Rodolfo Cardenal
La reinvención del país dirigida por Bukele arrasa con todo aquello que no contribuye a que el mandatario brille en solitario. Solo él puede ocupar el escenario nacional, un derecho de exclusividad apropiado arbitrariamente. El monopolio incluye la historia nacional, que comienza con su presencia en la vida política. La historia anterior es despreciable comparada con la actual. De ahí la aversión a los acuerdos de 1992 y sus protagonistas, y a la memoria histórica de comunidades martirizadas durante la guerra como la de El Mozote. La reinvención intenta despojar a los sobrevivientes de su memoria e imponer una versión edulcorada muy a gusto de la dictadura. Los procesos judiciales abiertos están estancados, ya que la guerra y sus víctimas son simple farsa. La única verdad admitida es la de Bukele. La animadversión ante el pasado tiene mucho de envidia.
La vorágine reinventora se llevó por delante el piso centenario del Palacio Nacional, que terminó en un botadero a cielo abierto, en una de las quebradas que atraviesan la zona metropolitana, donde se acumula basura de toda clase. La dictadura se ha apropiado y ha resignificado este edificio emblemático y el centro histórico de la capital, en su afán por erradicar las huellas más destacadas del pasado nacional y reemplazarlas con contenido creado por Bukele y los suyos.
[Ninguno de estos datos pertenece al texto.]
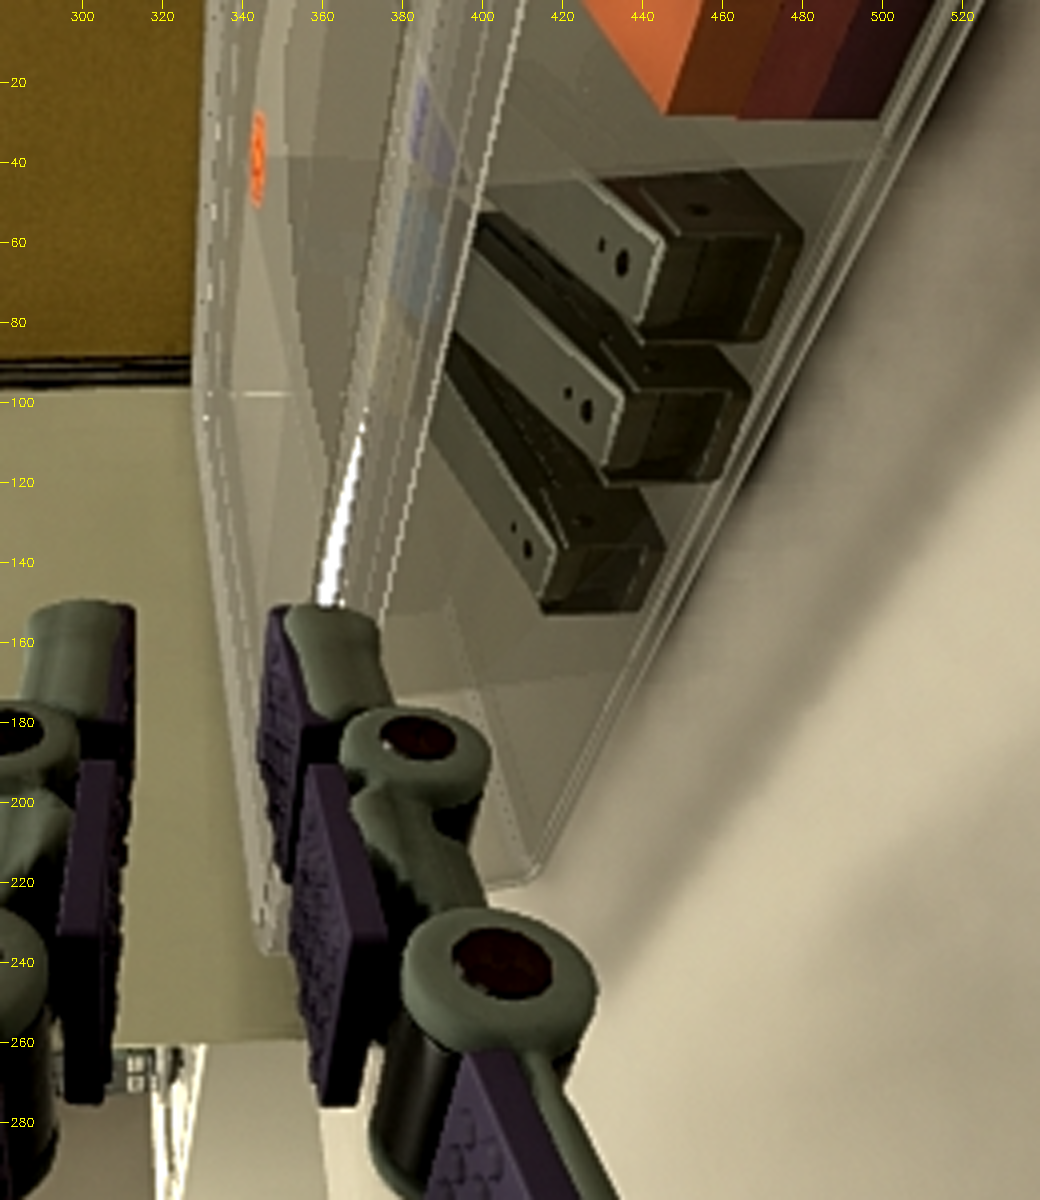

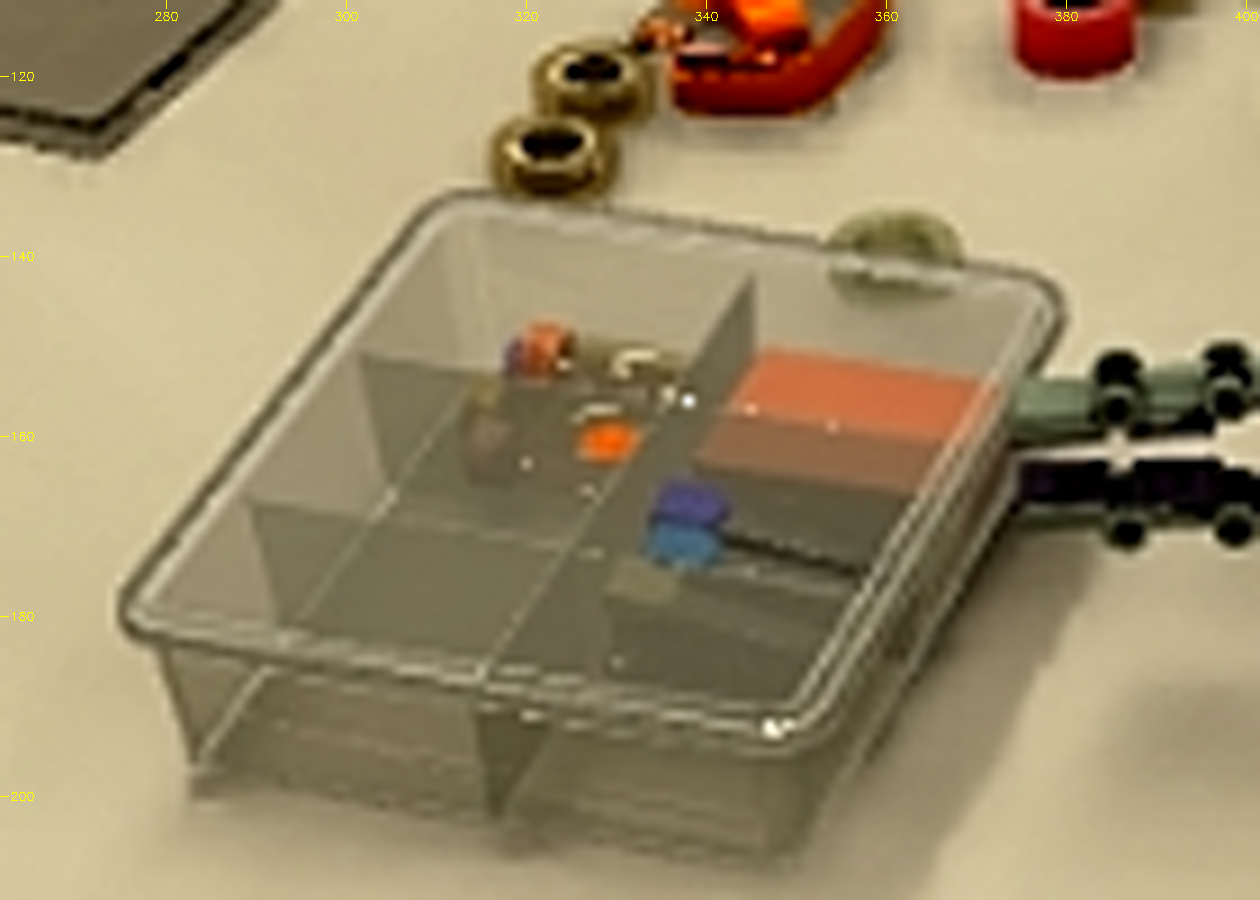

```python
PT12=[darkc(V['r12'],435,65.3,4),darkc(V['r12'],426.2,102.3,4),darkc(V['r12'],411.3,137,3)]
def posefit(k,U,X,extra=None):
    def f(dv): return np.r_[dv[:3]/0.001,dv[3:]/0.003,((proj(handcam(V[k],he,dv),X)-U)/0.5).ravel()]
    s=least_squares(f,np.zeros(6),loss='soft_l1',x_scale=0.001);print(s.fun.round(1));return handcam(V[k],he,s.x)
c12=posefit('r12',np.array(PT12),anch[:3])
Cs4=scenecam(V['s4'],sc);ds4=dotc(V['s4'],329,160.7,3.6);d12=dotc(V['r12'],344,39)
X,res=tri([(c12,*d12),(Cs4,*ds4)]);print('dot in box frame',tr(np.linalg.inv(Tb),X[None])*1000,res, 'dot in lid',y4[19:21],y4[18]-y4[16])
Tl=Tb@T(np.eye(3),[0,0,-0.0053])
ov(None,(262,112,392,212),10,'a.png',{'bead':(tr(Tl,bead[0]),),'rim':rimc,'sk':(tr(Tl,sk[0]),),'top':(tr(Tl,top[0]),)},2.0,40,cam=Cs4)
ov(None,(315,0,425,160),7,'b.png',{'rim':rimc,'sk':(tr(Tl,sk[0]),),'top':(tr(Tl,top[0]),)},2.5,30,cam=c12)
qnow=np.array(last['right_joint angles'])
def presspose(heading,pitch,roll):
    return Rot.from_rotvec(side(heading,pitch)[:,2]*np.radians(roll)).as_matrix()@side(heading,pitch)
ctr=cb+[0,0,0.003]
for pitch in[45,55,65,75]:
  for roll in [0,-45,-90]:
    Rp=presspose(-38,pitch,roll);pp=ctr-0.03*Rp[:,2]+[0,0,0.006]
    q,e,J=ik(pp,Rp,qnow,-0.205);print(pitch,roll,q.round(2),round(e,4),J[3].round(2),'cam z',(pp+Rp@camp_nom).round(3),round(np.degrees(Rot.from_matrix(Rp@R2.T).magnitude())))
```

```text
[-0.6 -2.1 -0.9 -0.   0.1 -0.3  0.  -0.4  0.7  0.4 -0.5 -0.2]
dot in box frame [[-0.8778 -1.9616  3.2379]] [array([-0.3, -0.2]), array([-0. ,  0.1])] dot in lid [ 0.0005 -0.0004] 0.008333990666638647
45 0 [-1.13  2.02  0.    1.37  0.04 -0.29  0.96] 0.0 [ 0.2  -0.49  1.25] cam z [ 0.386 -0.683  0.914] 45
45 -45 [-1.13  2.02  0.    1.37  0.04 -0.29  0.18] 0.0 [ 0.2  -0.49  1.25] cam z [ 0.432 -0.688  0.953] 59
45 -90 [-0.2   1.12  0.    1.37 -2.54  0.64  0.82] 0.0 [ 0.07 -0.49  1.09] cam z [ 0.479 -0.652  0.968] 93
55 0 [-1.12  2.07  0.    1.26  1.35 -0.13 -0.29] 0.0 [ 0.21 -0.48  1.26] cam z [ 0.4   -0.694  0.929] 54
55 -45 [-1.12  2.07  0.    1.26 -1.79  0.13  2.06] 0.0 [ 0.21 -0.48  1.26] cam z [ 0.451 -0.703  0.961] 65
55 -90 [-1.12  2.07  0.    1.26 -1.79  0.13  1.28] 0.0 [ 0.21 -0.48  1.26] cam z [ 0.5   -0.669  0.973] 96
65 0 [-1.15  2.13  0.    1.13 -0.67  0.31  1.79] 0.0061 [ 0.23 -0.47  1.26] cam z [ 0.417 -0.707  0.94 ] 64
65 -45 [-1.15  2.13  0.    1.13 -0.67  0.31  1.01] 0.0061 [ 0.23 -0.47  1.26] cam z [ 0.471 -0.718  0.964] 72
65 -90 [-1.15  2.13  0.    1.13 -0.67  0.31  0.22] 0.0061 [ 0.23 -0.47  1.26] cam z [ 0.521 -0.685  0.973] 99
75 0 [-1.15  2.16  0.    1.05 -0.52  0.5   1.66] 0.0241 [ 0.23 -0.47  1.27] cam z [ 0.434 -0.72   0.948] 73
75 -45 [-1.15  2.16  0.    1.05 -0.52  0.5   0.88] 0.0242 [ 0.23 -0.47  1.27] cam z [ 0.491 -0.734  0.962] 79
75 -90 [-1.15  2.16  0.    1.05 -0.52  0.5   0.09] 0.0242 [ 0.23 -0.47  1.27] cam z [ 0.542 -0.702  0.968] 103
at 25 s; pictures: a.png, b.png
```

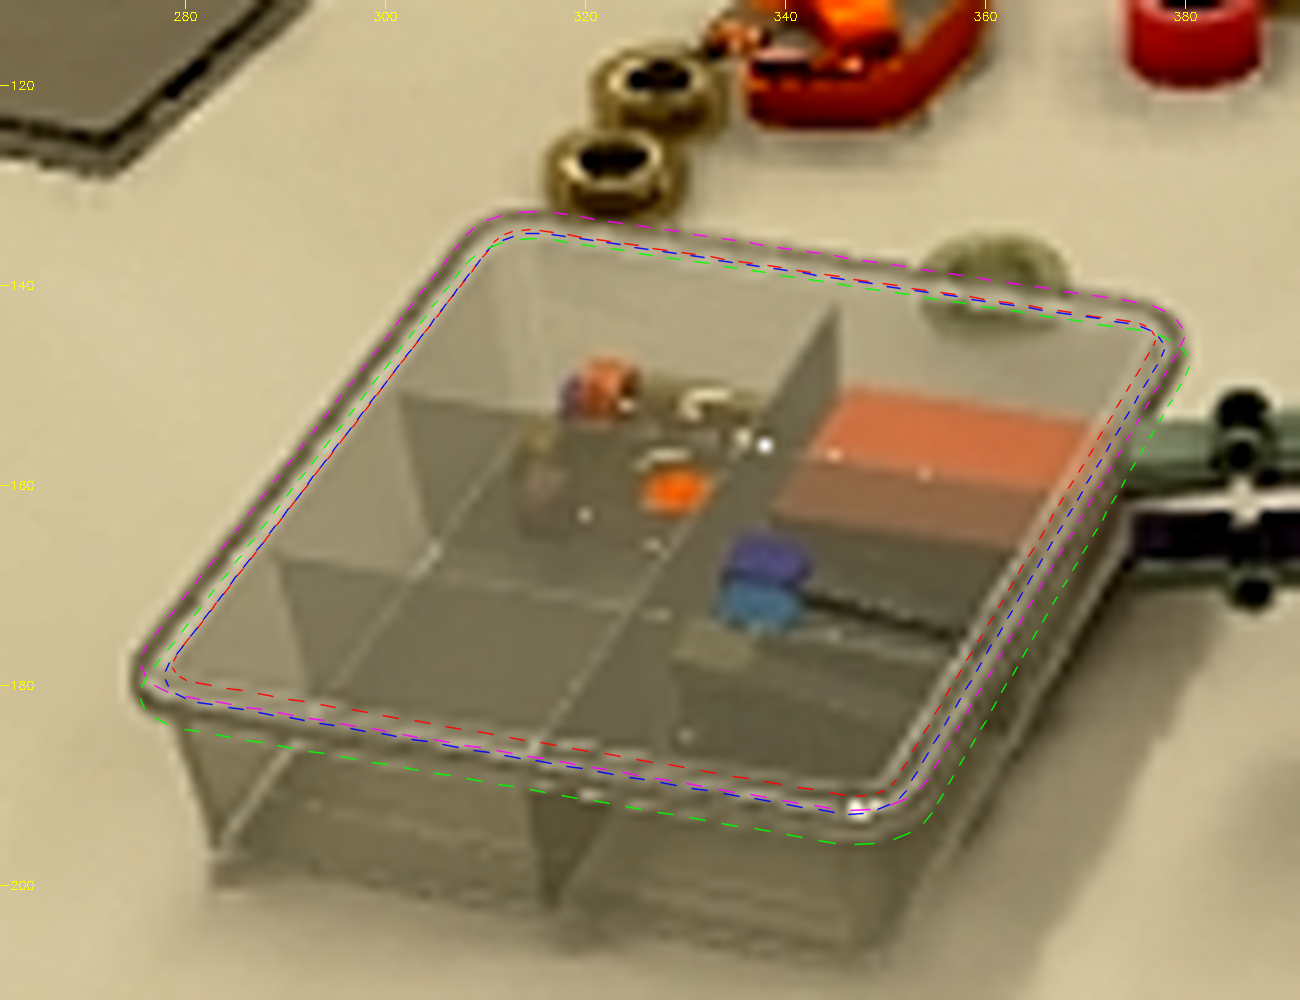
Los fascismos erigen monumentos gigantescos que hablan de la grandeza de su dictador. A pesar de su gigantismo, esas estructuras tienen la misma vida que este y se convierten en vestigios de un pasado vergonzoso.
La versión salvadoreña de ese fascismo aspira a despojar al pueblo de su identidad para sustituirla por otra creada por Bukele y los venezolanos. La empresa es atrevida y arriesgada. Otros ya han transitado por esas veredas sin conseguirlo. El poder colonial derrotó militarmente a los pueblos originarios de la región, los conquistó económica, social y políticamente, pero nunca pudo apoderarse de su conciencia. Los conquistados nunca estuvieron dispuestos a entregarla. Sabían que en ella estaba en juego no solo su libertad, sino también su vida y su identidad. Por eso resistieron hasta el final. Detrás de las incontables rebeliones de la época se encuentra esa conciencia, cuya libertad posee un componente rebelde. El colonizador se valió de todos los medios a su alcance para avasallarla, sin lograrlo.
La oligarquía terrateniente y agroexportadora, el ejército y el catolicismo tradicional contaron con la conciencia popular para imponer su poder explotador y opresor, el cual revistieron de voluntad divina. Pidieron resignación y paciencia a cambio de premios eternos. En la década de 1960 comenzó a emerger una nueva conciencia, convencida de que esa realidad no era voluntad divina. La manipulación del sentir y del pensar popular habían llegado a su fin. La nueva conciencia se expandió, se organizó y luchó por su derecho a la vida, la libertad y la dignidad. Liberada de su ceguera, esa conciencia popular amenazó la estabilidad del orden oligárquico y militar, que reaccionó con la represión y el terror.
La dictadura se apresta a dar el último paso para consolidar su poder total. Aspira a apropiarse de la identidad y la conciencia nacional. Sin este paso, su conquista no es completa. Los avances conseguidos no son despreciables, pero su hegemonía está lejos de ser absoluta. La identidad y la conciencia nacional resisten en sectores sociales cada vez más amplios, víctimas de los desafueros del régimen impuesto por los hermanos Bukele. La ambición de poder, de riqueza y de supremacía empuja imprudentemente hasta límites peligrosos para su estabilidad. En la misma medida en que aumenta su voracidad, estrechan sus posibilidades. La quiebra de una cooperativa aliada, que financiaba algunas de sus actividades, es el último eslabón de una larga cadena de desmanes. El poder tiene la virtud de nublar el entendimiento de sus devotos, mientras que la falta de respuesta entibia el fervor de los seguidores.
Los fascismos y los populismos se derrumban víctimas de sus propias carencias e incompetencias. Sus restos están destinados al basurero de la historia. Entonces, los desencantados se sorprenden de cómo pudieron ser tan ingenuos e insensatos. El orgullo y la prepotencia de los incondicionales son sustituidas por la vergüenza. Suelen excusarse a sí mismos diciendo que no sabían, que cumplían órdenes, que no tenían opciones. Es la experiencia populista y fascista.
La adversidad despierta la conciencia popular. Es el revulsivo más eficaz contra los encantamientos de los regímenes dictatoriales. La acumulación de promesas incumplidas es inapelable. La enajenación de la conciencia popular nunca se consuma totalmente, porque es constitutivamente libre y rebelde.